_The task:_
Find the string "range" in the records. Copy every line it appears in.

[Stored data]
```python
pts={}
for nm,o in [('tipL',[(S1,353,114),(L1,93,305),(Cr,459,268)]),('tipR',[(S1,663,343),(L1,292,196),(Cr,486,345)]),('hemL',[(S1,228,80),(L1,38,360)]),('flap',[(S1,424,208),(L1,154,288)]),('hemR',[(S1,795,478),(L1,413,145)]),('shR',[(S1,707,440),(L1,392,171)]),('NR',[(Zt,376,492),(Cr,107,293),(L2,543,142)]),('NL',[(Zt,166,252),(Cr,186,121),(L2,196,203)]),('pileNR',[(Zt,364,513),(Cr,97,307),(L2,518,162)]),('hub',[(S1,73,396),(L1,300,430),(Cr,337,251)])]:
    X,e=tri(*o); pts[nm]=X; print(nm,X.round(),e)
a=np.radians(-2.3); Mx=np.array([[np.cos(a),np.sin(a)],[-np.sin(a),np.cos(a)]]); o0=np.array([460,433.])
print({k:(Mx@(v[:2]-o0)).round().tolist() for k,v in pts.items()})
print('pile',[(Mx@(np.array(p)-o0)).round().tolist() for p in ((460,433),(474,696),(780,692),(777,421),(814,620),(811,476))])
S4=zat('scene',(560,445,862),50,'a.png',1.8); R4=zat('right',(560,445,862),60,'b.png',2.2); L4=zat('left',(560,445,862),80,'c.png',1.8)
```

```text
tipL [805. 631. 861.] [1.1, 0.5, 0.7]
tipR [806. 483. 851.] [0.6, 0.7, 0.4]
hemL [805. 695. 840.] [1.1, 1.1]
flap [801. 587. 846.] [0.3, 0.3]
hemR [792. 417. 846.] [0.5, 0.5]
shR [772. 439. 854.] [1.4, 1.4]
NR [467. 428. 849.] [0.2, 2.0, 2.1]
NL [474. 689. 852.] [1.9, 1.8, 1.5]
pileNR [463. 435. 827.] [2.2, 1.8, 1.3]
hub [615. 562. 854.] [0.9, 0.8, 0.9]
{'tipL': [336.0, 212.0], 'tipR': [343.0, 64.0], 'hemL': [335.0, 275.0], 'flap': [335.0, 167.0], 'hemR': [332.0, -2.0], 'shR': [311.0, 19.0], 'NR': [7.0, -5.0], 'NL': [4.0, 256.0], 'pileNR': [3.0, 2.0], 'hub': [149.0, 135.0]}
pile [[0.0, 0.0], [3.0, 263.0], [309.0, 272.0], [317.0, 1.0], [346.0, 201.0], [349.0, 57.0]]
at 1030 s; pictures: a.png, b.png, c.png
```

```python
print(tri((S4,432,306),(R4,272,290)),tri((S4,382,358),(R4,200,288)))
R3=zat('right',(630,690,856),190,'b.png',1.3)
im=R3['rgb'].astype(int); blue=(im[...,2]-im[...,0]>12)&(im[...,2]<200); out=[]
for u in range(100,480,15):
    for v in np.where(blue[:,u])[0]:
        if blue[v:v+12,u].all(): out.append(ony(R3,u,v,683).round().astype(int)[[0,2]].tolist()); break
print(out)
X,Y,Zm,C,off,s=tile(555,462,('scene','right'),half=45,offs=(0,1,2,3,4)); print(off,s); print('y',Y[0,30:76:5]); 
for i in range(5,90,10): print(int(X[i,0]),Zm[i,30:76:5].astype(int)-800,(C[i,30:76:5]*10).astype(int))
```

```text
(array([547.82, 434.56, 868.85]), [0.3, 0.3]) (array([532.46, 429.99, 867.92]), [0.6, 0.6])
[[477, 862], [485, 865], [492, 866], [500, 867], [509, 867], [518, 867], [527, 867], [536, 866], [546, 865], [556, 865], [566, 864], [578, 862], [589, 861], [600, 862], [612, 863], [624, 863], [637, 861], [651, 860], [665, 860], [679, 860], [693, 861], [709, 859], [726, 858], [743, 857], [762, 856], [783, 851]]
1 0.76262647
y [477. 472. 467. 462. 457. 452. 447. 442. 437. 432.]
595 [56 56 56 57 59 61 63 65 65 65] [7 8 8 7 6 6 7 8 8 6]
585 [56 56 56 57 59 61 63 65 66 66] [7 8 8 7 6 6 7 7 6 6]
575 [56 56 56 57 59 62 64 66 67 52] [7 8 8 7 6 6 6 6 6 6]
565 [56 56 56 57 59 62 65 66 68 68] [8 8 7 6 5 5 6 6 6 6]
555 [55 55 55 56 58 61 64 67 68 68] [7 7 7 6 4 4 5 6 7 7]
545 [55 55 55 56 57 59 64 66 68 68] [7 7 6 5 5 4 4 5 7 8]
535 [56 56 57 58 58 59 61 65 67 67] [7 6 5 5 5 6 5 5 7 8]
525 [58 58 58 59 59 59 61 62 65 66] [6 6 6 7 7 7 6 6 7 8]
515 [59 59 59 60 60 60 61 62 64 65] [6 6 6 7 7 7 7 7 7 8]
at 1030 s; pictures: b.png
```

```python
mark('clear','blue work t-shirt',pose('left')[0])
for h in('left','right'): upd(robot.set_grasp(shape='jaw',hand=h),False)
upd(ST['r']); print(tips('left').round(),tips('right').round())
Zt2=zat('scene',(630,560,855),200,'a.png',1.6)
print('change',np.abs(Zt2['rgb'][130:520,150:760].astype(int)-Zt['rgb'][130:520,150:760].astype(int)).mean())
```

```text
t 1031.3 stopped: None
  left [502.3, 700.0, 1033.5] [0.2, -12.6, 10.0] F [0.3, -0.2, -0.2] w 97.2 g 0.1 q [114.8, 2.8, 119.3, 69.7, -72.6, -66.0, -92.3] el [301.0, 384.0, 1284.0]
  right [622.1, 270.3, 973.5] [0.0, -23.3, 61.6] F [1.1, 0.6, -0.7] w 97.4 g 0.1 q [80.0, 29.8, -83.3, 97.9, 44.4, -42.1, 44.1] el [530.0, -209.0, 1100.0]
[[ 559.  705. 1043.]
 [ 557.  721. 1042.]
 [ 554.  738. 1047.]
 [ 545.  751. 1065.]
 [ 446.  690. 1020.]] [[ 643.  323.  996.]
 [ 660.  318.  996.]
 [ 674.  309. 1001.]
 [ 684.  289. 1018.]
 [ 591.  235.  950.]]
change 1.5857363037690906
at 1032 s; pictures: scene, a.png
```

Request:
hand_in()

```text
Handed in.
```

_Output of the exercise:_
for u in range(100,480,15):
for i in range(5,90,10): print(int(X[i,0]),Zm[i,30:76:5].astype(int)-800,(C[i,30:76:5]*10).astype(int))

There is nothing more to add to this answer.